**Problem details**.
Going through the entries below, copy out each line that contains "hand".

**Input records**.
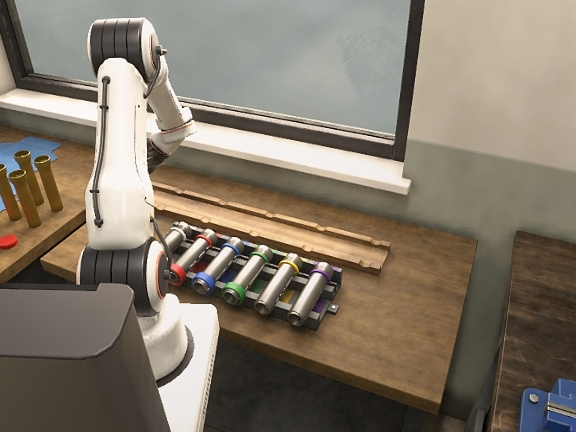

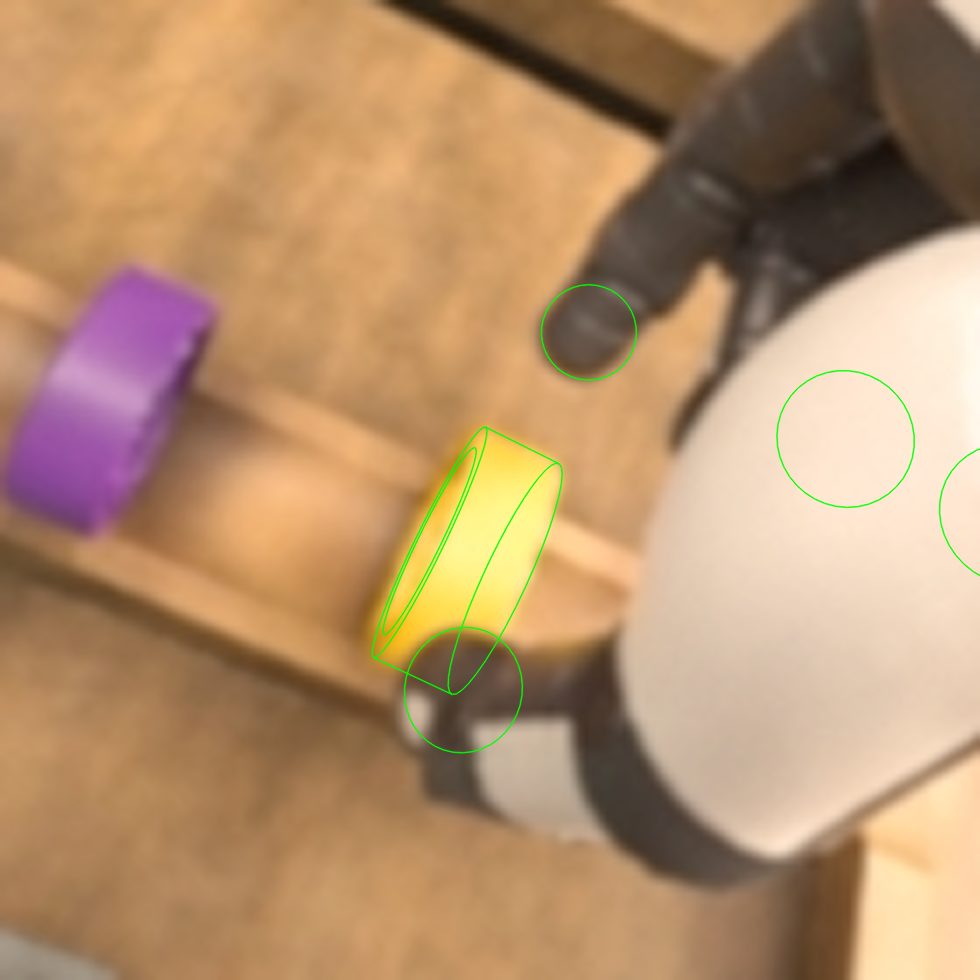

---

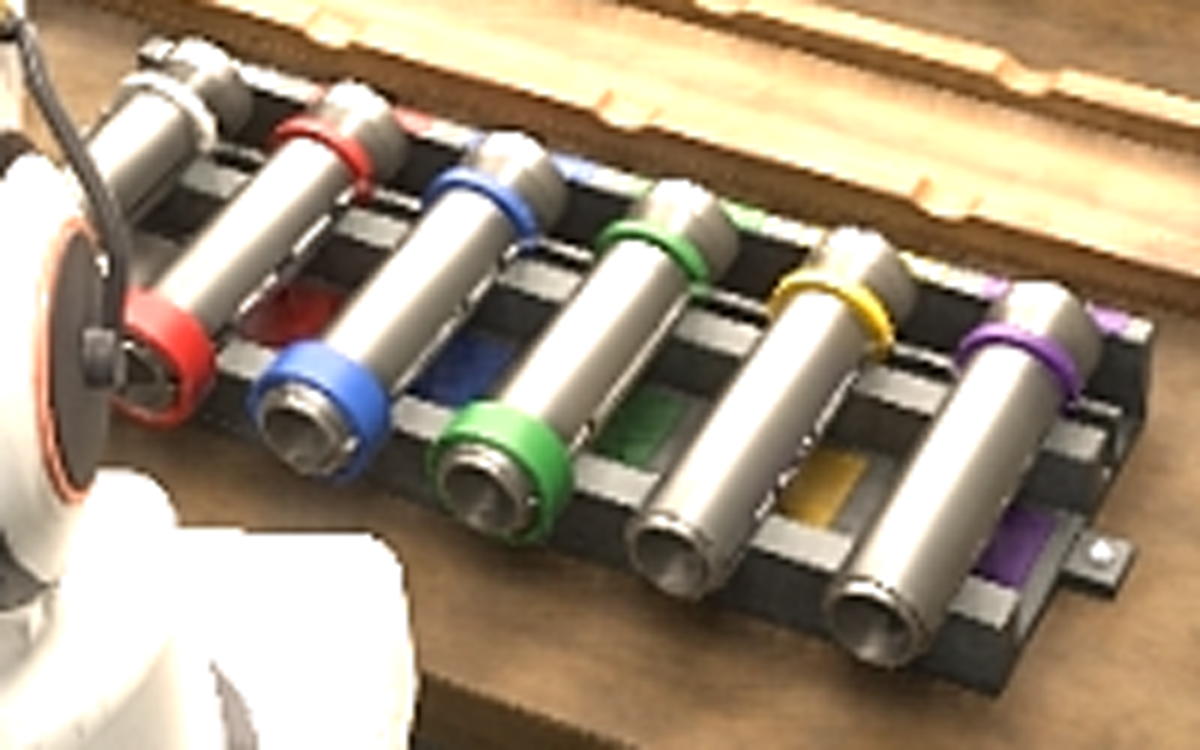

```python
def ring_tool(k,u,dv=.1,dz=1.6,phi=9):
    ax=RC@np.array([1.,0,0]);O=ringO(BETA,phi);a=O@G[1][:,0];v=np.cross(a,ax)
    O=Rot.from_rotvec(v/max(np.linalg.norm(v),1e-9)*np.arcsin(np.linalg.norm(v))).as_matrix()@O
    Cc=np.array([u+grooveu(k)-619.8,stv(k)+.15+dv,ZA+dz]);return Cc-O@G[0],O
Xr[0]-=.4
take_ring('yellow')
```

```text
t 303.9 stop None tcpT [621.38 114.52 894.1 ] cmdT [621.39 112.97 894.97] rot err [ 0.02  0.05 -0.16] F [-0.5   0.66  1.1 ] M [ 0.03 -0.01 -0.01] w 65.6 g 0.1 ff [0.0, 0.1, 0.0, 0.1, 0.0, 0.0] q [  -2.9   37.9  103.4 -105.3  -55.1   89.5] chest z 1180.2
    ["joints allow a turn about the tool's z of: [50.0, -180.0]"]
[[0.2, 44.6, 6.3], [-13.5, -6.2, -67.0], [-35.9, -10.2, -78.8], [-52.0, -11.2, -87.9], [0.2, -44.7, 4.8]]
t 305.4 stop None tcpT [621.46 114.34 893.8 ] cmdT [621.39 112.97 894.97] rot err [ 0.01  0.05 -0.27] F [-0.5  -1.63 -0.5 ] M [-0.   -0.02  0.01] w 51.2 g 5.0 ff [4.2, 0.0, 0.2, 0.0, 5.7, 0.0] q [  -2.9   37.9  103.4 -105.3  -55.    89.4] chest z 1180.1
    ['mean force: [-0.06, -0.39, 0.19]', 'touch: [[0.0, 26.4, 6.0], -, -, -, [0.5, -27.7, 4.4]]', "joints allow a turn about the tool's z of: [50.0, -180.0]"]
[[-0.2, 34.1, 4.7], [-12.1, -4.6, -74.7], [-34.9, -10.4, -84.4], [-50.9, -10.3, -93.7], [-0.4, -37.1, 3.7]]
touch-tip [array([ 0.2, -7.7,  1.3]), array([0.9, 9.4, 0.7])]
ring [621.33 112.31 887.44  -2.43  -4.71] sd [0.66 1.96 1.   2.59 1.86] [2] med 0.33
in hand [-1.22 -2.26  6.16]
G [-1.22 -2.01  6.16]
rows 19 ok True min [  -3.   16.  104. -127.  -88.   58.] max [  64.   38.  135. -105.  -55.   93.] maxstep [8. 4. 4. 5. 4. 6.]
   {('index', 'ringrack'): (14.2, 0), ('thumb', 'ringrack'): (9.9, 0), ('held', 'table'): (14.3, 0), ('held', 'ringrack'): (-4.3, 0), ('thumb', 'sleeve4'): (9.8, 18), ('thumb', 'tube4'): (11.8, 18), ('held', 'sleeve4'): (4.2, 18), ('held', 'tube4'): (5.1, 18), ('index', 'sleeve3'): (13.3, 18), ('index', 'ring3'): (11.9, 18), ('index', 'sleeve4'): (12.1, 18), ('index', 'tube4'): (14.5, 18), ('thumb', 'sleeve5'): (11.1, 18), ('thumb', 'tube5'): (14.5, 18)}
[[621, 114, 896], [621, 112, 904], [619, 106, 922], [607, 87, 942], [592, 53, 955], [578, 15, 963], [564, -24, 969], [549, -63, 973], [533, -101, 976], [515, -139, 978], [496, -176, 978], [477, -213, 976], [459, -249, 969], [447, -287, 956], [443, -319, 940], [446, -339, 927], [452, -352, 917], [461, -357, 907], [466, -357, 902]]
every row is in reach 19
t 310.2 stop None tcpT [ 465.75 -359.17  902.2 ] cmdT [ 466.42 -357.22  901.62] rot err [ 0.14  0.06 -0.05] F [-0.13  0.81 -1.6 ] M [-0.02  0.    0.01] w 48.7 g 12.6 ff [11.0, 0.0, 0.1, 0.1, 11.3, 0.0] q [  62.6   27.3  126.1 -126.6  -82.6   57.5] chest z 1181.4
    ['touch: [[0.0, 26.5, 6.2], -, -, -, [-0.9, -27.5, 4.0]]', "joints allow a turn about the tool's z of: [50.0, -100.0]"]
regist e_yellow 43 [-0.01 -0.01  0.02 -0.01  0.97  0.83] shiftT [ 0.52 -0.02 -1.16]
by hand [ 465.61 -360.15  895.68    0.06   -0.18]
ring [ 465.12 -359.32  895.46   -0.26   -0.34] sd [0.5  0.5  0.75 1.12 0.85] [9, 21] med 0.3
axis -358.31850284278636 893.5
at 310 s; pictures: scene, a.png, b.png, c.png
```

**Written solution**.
in hand [-1.22 -2.26  6.16]
by hand [ 465.61 -360.15  895.68    0.06   -0.18]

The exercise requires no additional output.